Insofern war es nur konsequent von den Grünen und typisch für den parlamentarischen Weg, das negative Echo auf ihre Magdeburger Beschlüsse 1998 zum Benzinpreis von 5 DM je Liter (trotz 13% Zustimmung in Meinungsumfragen) als vernichtendes Urteil über sie zu akzeptieren, also den Konsenszwang zu affirmieren, statt um die Köpfe der Menschen zu kämpfen und Forderungen zu stellen, die nicht jeder gleich unterschreiben kann und den Streit als legitim aufzufassen im Unterschied zu einer Öffentlichkeit, die sich wie ein vorverlagerter Koalitionsausschuss aufführt.
Die Beteiligung am Parlament mündet zur Hauptsache ein in das Fortsetzungsverhalten herrschender Politik. Sie löst keine Probleme, sondern nimmt diese zum Anlass, die Notwendigkeiten der parlamentarischen Betriebslogik klarzumachen und durchzusetzen.
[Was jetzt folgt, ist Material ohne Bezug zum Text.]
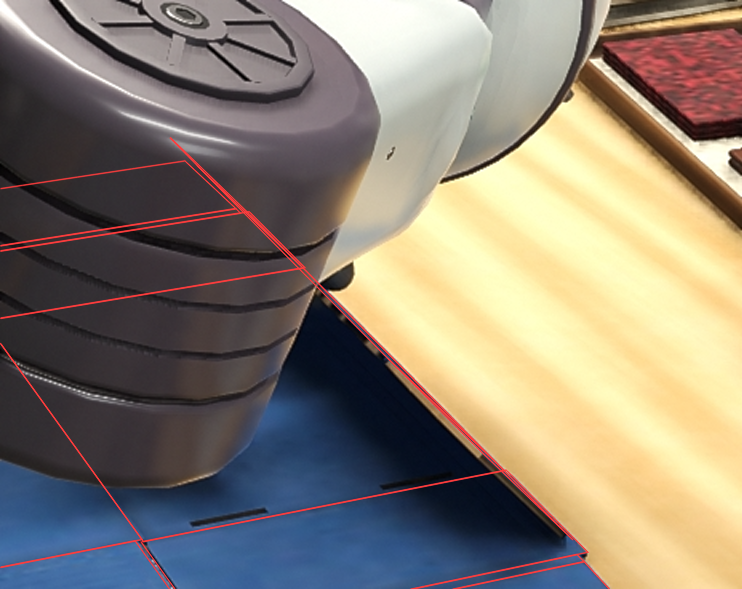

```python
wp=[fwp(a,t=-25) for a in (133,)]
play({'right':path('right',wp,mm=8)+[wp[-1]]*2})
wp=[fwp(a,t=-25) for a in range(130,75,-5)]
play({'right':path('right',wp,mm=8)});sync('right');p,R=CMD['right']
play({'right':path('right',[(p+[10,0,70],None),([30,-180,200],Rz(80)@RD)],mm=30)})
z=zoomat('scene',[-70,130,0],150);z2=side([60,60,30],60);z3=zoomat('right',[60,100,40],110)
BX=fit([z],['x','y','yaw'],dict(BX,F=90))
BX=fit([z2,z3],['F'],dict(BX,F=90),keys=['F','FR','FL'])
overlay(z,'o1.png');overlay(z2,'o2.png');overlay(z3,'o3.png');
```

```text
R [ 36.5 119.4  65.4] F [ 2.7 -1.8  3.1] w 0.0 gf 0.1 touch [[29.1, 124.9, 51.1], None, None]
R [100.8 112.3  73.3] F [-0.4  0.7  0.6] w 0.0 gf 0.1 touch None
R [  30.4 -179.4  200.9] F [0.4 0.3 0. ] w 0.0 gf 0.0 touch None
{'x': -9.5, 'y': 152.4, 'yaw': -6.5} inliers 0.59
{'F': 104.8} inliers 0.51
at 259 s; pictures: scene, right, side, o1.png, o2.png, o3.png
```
Wo der politische Drang, ja handlungsfähig zu sein, bedeutet, unter den gegebenen Bedingungen zu handeln, sich in eine vorfindliche Konkurrenz einzustellen und nach ihren Maßstäben sich als »realitätstüchtig« zu bewähren, und zu der Vernunft zu finden, die sich unter diesen Verhältnissen des status quo ergibt, dort wird die Frage beiseite geschoben, wie Bedingungen einer anderen Handlungsfähigkeit erst erarbeitet werden können.

Politischer Pragmatismus

Ein wesentliches Moment der Parlamentarismusfalle bildet der alltäglich und nicht philosophisch verstandene Pragmatismus. Der Pragmatismus, der immer nur Nothilfe kennt, also die Bedingungen der Not reproduziert, verweist auf die gegebenen, zur Verfügung stehenden Vorrichtungen und Hilfsmittel. Dass sie nur die andere Seite der Not darstellen, diese Einheit von Gegensätzen wird ebenso wenig gedacht wie diejenige von Ideal und Wirklichkeit.
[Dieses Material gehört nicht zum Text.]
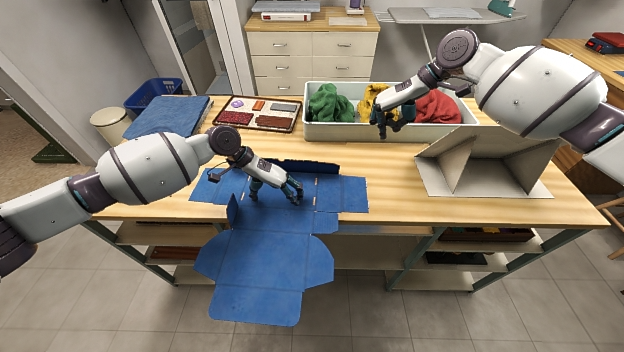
Im Pragmatismus findet die Vernunft unter dauernder Aufforderung, zu »handeln« und zu »gestalten«, dazu, die zugrundeliegenden gesellschaftlichen Verhältnisse imaginär zur Randbedingung des eigenen Handelns umzuformen. Das Selbstbewusstsein des pragmatisch Handelnden, immerhin selbst gehandelt und eigenhändig etwas getan zu haben, verschiebt den Fokus der Aufmerksamkeit zur (scheinbar) vom Individuum ausgehenden Aktion und unterbestimmt den in sie eingehenden »stummen Zwang der Verhältnisse«. Er erscheint als ohnehin nicht gesellschaftlich beeinflussbar.
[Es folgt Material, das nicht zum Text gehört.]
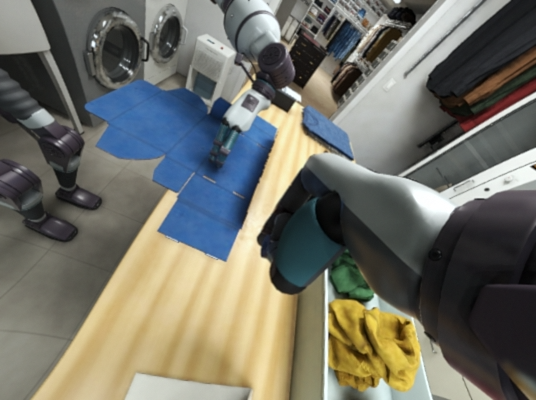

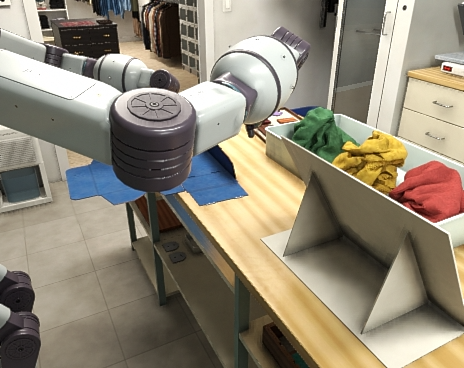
Unter kurzfristiger Absicherung der bestehenden »Möglichkeiten«, unter fortwährender Reaktion auf die jeweils aktuellen »Herausforderungen«, in der Abarbeitung des tagtäglich Andrängenden sieht man, frau auch, sich gezwungen, sich gegen die langfristigen Interessen, gegen die systematische Erweiterung der gesellschaftlichen Fähigkeit zu verhalten, Gesellschaft zu gestalten. Vor lauter Stückwerkhandeln und Sichdurchwursteln verstellt die pragmatische Geschäftigkeit die Notwendigkeit grundsätzlicher Veränderung. Vor lauter Drang, ja bloß — eben: irgendwie — zu handeln, fällt es schwer, auf falsches Tun zu verzichten, weil es Tun ist und kein anderes Tun unmittelbar möglich erscheint. Dass das Richtige kurzfristig nicht geht, ist diesem Pragmatismus noch lange kein Grund, das Falsche jetzt zu unterlassen.
Wählerstimmen werden mit der Mystifikation gewonnen, die Realität erlaube es, die gesellschaftsstrukturell konstituierten Mängel durch Stimmabgabe und Beauftragung der richtigen Vertreter einzuhegen. Der ursprüngliche Radikalismus der Außenseiterparteien (der früheren Grünen und der früheren PDS), getrennt vom Wissen um die Verwirklichungsbedingungen ihrer Ziele, Forderungen zu stellen, die zentrale Strukturen der gegebenen Verhältnisse tangieren, sich aber um diesen Gegensatz nicht zu scheren, sondern so zu tun, als seien unliebsame Vorkommnisse gewissermaßen nur vom Gegebenen »abzuziehen«, dieser ursprüngliche Radikalismus hatte schon von Beginn an etwas Unkritisches und Unernstes (bereits Joseph Fischers erstes Buch hießt dann auch folgerichtig Regieren geht über Studieren).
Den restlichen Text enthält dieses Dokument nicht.